As described above, it will be understood that the technical configuration of the present invention described above can be implemented in other specific forms without changing the technical spirit or essential characteristics of the present invention by those skilled in the art to which the present invention pertains.

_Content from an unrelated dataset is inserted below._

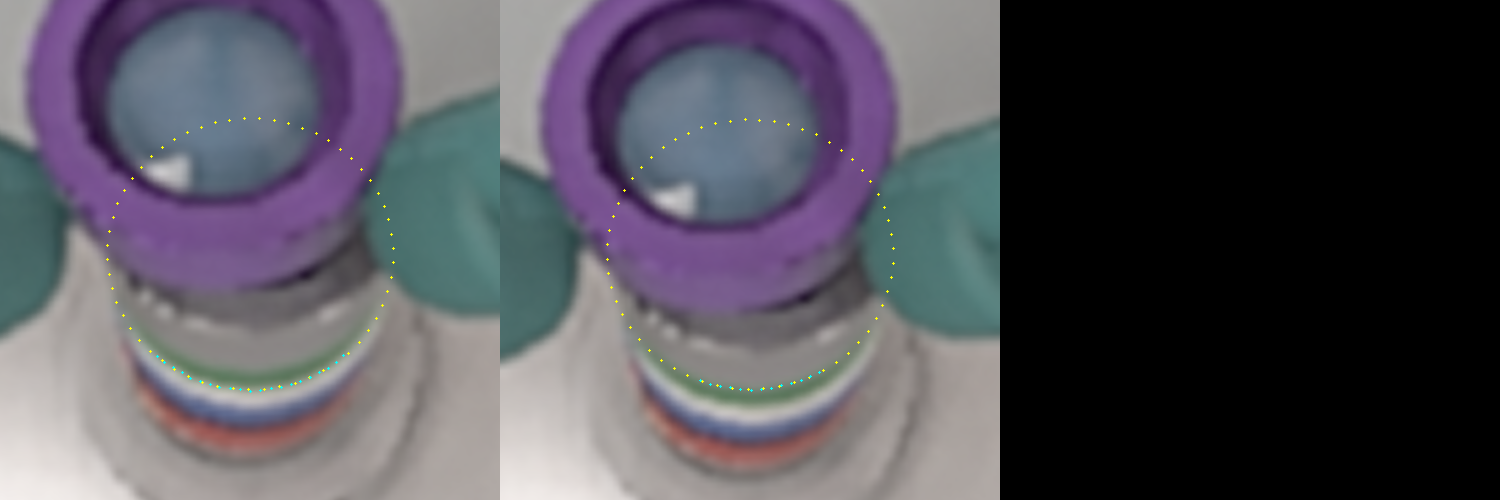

Therefore, the above-described embodiments are to be understood in all respects as illustrative and not restrictive, and the scope of the present invention is indicated by the following claims rather than the above detailed description, and the meaning and scope of the claims It should be construed that any altered or modified form derived from the equivalent concept is included in the scope of the present invention.

Claims (5)

A first step of first mixing a resin and an additive to prepare dough as a first mixture;
A second step of first mixing a blowing agent and a crosslinking agent in the dough to prepare a second mixture which is a composition for foaming;
A third step of kneading the first mixture and the second mixture in a roll and then producing a pellet-type compound using a pellet maker; And
The fourth step of compression molding by applying heat and pressure to the compound, and the fifth step of curing and cutting the compressed product of the fourth step; The method of manufacturing a soft high elastic foam material having excellent heat shrinkage characteristics. According to claim 1,
The resin is made of a mixture of a light olefin block compound and a soft olefin block compound, a method for producing a soft high elastic foam material having excellent heat shrinkage characteristics. According to claim 1,
The additive of the first step,
Either zinc oxide, stearic acid or calcium carbonate is applied,
A method of manufacturing a soft high elastic foam material having excellent heat-shrinking properties, characterized in that at least one of high vinyl polybutadiene (Ricon153D) and zinc diacrylate (ZDA) is applied. According to claim 1,
The cross-linking agent is a method for producing a soft, highly elastic foam material having excellent heat-shrinkage properties, characterized in that dicumyl peroxide (dicumylperoxide, DCP) is used. A soft, high-elastic foam material having excellent heat-shrinkage properties produced by the method of claim 1.